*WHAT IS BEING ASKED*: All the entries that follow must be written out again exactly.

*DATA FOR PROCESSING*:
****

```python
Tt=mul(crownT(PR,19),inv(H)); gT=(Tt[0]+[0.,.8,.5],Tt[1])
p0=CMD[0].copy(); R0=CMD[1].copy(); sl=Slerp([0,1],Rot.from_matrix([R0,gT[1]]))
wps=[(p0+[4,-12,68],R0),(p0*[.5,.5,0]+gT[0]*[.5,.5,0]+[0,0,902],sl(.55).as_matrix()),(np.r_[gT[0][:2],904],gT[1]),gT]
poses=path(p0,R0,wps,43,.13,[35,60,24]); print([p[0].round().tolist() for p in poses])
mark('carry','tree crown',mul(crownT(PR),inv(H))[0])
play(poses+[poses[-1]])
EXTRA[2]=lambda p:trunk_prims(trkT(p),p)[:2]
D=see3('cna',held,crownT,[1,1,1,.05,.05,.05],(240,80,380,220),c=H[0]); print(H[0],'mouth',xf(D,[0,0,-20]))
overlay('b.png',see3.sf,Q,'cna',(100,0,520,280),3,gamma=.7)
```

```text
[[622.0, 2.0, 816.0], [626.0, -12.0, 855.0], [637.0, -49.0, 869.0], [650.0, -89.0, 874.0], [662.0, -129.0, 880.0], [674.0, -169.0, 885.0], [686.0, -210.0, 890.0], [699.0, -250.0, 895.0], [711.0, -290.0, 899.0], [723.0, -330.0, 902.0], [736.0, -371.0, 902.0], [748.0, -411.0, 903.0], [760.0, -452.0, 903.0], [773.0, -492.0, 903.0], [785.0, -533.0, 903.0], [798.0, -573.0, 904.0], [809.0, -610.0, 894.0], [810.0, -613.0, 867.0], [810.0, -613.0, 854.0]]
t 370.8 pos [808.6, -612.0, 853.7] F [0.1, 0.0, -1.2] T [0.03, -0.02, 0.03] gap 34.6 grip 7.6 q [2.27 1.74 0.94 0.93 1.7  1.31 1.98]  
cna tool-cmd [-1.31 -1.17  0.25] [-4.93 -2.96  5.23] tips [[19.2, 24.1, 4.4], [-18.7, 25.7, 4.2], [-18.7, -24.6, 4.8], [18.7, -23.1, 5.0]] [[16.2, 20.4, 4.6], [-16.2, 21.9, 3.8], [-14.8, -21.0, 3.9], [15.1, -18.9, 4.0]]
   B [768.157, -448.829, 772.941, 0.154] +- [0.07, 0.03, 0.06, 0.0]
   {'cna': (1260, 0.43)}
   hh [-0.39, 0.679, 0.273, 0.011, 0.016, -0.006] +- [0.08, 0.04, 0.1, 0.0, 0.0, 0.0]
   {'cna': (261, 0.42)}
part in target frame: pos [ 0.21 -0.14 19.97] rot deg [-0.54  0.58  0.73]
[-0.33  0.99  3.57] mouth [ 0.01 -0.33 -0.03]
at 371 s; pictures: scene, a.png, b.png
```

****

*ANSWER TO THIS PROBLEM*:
```python
Tt=mul(crownT(PR,19),inv(H)); gT=(Tt[0]+[0.,.8,.5],Tt[1])
p0=CMD[0].copy(); R0=CMD[1].copy(); sl=Slerp([0,1],Rot.from_matrix([R0,gT[1]]))
wps=[(p0+[4,-12,68],R0),(p0*[.5,.5,0]+gT[0]*[.5,.5,0]+[0,0,902],sl(.55).as_matrix()),(np.r_[gT[0][:2],904],gT[1]),gT]
poses=path(p0,R0,wps,43,.13,[35,60,24]); print([p[0].round().tolist() for p in poses])
mark('carry','tree crown',mul(crownT(PR),inv(H))[0])
play(poses+[poses[-1]])
EXTRA[2]=lambda p:trunk_prims(trkT(p),p)[:2]
D=see3('cna',held,crownT,[1,1,1,.05,.05,.05],(240,80,380,220),c=H[0]); print(H[0],'mouth',xf(D,[0,0,-20]))
overlay('b.png',see3.sf,Q,'cna',(100,0,520,280),3,gamma=.7)
```

```text
[[622.0, 2.0, 816.0], [626.0, -12.0, 855.0], [637.0, -49.0, 869.0], [650.0, -89.0, 874.0], [662.0, -129.0, 880.0], [674.0, -169.0, 885.0], [686.0, -210.0, 890.0], [699.0, -250.0, 895.0], [711.0, -290.0, 899.0], [723.0, -330.0, 902.0], [736.0, -371.0, 902.0], [748.0, -411.0, 903.0], [760.0, -452.0, 903.0], [773.0, -492.0, 903.0], [785.0, -533.0, 903.0], [798.0, -573.0, 904.0], [809.0, -610.0, 894.0], [810.0, -613.0, 867.0], [810.0, -613.0, 854.0]]
t 370.8 pos [808.6, -612.0, 853.7] F [0.1, 0.0, -1.2] T [0.03, -0.02, 0.03] gap 34.6 grip 7.6 q [2.27 1.74 0.94 0.93 1.7  1.31 1.98]  
cna tool-cmd [-1.31 -1.17  0.25] [-4.93 -2.96  5.23] tips [[19.2, 24.1, 4.4], [-18.7, 25.7, 4.2], [-18.7, -24.6, 4.8], [18.7, -23.1, 5.0]] [[16.2, 20.4, 4.6], [-16.2, 21.9, 3.8], [-14.8, -21.0, 3.9], [15.1, -18.9, 4.0]]
   B [768.157, -448.829, 772.941, 0.154] +- [0.07, 0.03, 0.06, 0.0]
   {'cna': (1260, 0.43)}
   hh [-0.39, 0.679, 0.273, 0.011, 0.016, -0.006] +- [0.08, 0.04, 0.1, 0.0, 0.0, 0.0]
   {'cna': (261, 0.42)}
part in target frame: pos [ 0.21 -0.14 19.97] rot deg [-0.54  0.58  0.73]
[-0.33  0.99  3.57] mouth [ 0.01 -0.33 -0.03]
at 371 s; pictures: scene, a.png, b.png
```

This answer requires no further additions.